Still, I put my anxiousness to one side, and set about suggesting this, that and the other with my new pencil.

When you bought a 2B pencil in the olden days, you had a good idea how it would write. How soft, not hard. How legible, not faint. These days decent pencils cost serious money and at Rymans (where I bought mine last week) they mainly come in packets of three.

But one brand of 2B pencil is not like another. My new pencil is not as soft as I’d like it to be, or as soft as the last three types of pencil I’ve been using. To me, it’s somewhere between HB and B. However, it has a good eraser that fits on the end, which is useful on the bus.

Because the space behind the letter-box sometimes finds its way onto a bus or train, where the process continues. But it has to come back in the end to the table in the sitting room because the laptop’s there where I log the ms and try to write some comments that’ll help me remember what feedback I gave to the poet. After the first 50, you have no idea what you said to whom, or which Peter or Janet was which (Peter, Janet – please don’t take this personally).

Specific difficulties arise. In particular this: I have a system of ticks and smiley faces. If I like a poem, I put a pencil tick on the page. If I like it so much I would publish it (if I could), I put a smiley. But this system is starting to break down. Sometimes I like poems but still think they’re not fully cooked. Sometimes I like them with a big tick and sometimes a tiny, weeny tick. Sometimes I like them and don’t remember to tick them. And sometimes the poet, bless her cotton socks, only gets two smileys over three years no matter how many poems she sends.

But there’s a more serious issue. The quality of many of these submission envelopes is high. It really is. I now see a good number of sets of poems I would like to publish. Far more than I can publish. It’s easier to say a thing should happen than make it happen.

So I’m sitting behind the letter-box looking at an increasing number of poets who have sent me several sets of work, all of which has had a warm response from me, but not quite so warm that I’ve said ‘Yes, let’s make a pamphlet of your poems.’  They are in my ‘maybe’ list, and the list is getting longer by the day. Oh but this is a difficult one! It’s like that editorial response to poems sent to a magazine that goes ‘Liked these but not quite enough.’ Meanwhile, the poems are all jostling and stiffening their collars, desperate to be loved.

How do I decide which to offer to publish? There are too many elements to mention. Sometimes it’s one individual poem. Sometimes it’s a sense of the sheer talent of the writer. Sometimes it’s knowing a set of poems is nothing like anything I’ve ever published before. Sometimes, it’s feeling the publication would blend well, or contrast well, with the others I have lined up for a certain year. Sometimes it’s having an idea about how the set of poems might be presented. Sometimes it’s the sheer energy of the poems – an energy great enough to counteract my own tiredness.

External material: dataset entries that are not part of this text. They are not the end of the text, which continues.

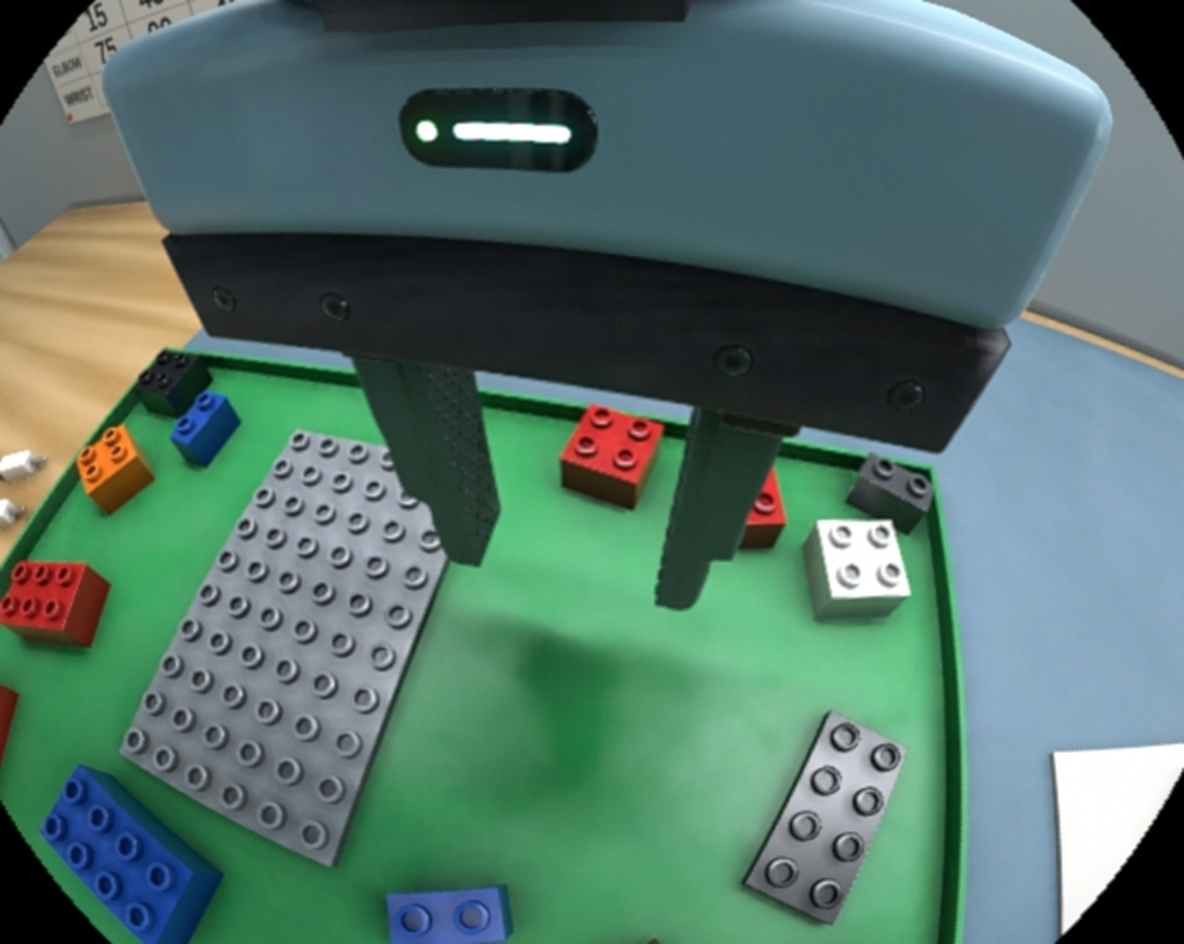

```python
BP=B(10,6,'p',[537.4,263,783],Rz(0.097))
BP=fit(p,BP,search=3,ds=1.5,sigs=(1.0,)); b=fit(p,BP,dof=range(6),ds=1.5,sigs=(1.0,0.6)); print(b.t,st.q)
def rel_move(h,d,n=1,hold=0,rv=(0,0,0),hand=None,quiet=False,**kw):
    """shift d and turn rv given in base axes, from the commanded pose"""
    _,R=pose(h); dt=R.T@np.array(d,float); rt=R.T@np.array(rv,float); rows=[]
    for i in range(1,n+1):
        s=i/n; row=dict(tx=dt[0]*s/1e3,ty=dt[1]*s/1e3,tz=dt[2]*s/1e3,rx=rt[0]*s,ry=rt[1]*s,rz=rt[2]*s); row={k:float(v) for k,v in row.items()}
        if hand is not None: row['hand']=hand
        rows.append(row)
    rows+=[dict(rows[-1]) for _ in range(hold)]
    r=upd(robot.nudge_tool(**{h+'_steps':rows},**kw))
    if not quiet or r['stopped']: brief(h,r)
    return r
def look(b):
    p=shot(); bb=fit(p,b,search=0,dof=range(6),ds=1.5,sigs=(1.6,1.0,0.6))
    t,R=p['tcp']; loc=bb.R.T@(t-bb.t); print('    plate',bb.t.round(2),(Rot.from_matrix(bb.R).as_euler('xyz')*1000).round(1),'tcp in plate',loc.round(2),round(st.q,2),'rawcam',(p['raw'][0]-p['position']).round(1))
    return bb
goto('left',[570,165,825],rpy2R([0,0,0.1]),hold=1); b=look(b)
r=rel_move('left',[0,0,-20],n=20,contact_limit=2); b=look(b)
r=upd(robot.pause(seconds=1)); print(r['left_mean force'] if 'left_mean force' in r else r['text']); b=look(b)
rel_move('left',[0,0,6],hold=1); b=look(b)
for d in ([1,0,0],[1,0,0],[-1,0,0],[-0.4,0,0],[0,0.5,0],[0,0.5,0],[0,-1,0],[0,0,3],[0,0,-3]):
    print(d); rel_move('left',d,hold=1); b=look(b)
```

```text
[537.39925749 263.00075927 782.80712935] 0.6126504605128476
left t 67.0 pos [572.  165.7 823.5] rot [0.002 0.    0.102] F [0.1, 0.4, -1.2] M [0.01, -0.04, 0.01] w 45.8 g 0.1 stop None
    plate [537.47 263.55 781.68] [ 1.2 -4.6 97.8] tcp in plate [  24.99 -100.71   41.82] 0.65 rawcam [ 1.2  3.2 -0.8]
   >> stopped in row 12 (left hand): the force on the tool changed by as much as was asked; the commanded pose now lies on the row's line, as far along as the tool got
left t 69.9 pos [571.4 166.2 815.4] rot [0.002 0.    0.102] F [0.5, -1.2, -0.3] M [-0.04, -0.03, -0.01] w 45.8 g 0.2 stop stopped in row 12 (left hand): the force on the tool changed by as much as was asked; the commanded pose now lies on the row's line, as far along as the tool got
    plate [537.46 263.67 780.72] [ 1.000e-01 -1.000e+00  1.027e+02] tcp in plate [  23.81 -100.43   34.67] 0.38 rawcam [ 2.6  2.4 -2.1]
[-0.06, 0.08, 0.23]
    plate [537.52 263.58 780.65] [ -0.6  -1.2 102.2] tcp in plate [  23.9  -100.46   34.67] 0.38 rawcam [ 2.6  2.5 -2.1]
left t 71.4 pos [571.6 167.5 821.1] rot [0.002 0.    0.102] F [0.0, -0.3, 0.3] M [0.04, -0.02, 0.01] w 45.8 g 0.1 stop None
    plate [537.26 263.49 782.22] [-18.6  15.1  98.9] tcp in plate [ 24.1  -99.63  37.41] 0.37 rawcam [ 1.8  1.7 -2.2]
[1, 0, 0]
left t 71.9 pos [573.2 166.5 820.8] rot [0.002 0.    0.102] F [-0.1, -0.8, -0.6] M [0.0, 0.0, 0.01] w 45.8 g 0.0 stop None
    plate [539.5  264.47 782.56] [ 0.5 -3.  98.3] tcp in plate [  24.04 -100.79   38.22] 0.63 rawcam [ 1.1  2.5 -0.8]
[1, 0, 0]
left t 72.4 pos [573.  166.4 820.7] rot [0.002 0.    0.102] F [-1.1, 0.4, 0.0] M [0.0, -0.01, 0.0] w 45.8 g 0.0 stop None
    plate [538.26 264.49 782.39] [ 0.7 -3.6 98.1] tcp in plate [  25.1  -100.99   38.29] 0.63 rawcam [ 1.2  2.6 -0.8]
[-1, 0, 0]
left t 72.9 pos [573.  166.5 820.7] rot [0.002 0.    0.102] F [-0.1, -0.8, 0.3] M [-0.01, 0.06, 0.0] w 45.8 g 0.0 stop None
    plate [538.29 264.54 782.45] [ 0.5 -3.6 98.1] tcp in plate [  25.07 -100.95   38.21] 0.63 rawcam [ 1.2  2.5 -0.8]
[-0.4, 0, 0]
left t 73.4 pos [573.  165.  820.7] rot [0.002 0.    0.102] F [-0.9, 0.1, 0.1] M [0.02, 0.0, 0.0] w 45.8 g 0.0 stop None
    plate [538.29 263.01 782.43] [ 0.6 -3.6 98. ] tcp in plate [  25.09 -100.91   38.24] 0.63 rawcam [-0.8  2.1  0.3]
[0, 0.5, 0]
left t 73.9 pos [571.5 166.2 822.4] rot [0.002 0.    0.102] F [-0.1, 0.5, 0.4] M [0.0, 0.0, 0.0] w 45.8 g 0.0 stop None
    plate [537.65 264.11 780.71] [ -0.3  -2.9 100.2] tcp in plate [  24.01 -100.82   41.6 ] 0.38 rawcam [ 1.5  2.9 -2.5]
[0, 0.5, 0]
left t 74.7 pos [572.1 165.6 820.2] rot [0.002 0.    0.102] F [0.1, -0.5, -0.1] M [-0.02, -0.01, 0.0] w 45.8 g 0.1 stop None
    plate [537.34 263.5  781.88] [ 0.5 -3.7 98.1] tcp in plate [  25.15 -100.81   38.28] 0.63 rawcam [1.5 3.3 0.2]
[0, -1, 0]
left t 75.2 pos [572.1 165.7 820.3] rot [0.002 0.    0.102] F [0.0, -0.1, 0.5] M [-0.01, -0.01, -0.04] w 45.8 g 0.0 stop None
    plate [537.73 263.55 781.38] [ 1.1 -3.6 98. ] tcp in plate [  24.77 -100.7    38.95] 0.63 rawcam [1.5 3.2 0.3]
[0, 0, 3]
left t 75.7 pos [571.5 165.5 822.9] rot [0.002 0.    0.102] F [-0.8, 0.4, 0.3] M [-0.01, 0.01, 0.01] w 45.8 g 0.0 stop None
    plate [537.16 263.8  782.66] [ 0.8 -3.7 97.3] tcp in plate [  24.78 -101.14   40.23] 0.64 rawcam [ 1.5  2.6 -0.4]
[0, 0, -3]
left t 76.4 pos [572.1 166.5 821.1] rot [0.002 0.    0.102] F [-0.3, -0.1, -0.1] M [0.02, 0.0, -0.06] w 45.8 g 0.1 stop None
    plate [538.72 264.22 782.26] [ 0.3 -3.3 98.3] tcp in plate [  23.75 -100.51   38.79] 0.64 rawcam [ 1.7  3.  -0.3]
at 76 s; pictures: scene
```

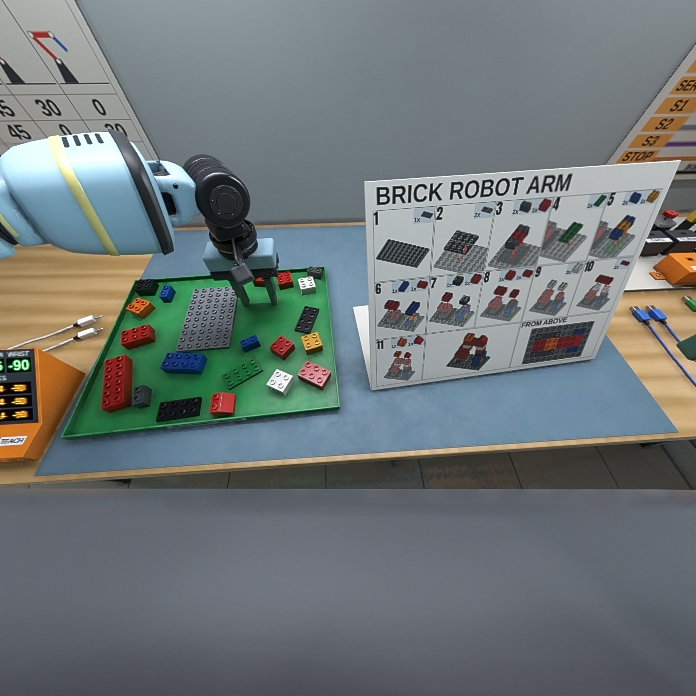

This is not a moan. Please don’t start feeling sorry for me. I like doing this reading. It’s meaningful and worthwhile, and it teaches me something. Each time, I learn new things. It is a great thing that there’s lots of good poetry happening. There cannot be ‘too much’ good poetry.

Also, I invited the poems and chose the space in which I sit. Nevertheless, there’s something else I want to say.

There are quite a number of small presses these days. But not enough. We need more small publishers. There are sets of poems that – for hugely varied reasons – don’t lend themselves to winning competitions but that can and should be published and shared.

We need more co-operatives – small groups of writers looking at this together. More people who want to learn about ways of supporting other poets, through publications and associated activities. More people with the skills of editing and typesetting (or the determination to buy them in), who can work with others to make interesting, varied, provocative, dynamic publications. More people like Emma Wright, at the Emma Press, and Duncan at Tapsalteerie. More people who, perhaps fed up with their poems being liked (but not quite enough), move into supporting other poets in the same situation. More unincorporated Rebel Incs.

Poacher can turn game-keeper. Poets can take the power into their own hands and more of them should. I don’t mean self-publishing. I mean publishing other people. People you know and like. People you don’t know but should. People whose work deserves it. It’s an extraordinary learning experience.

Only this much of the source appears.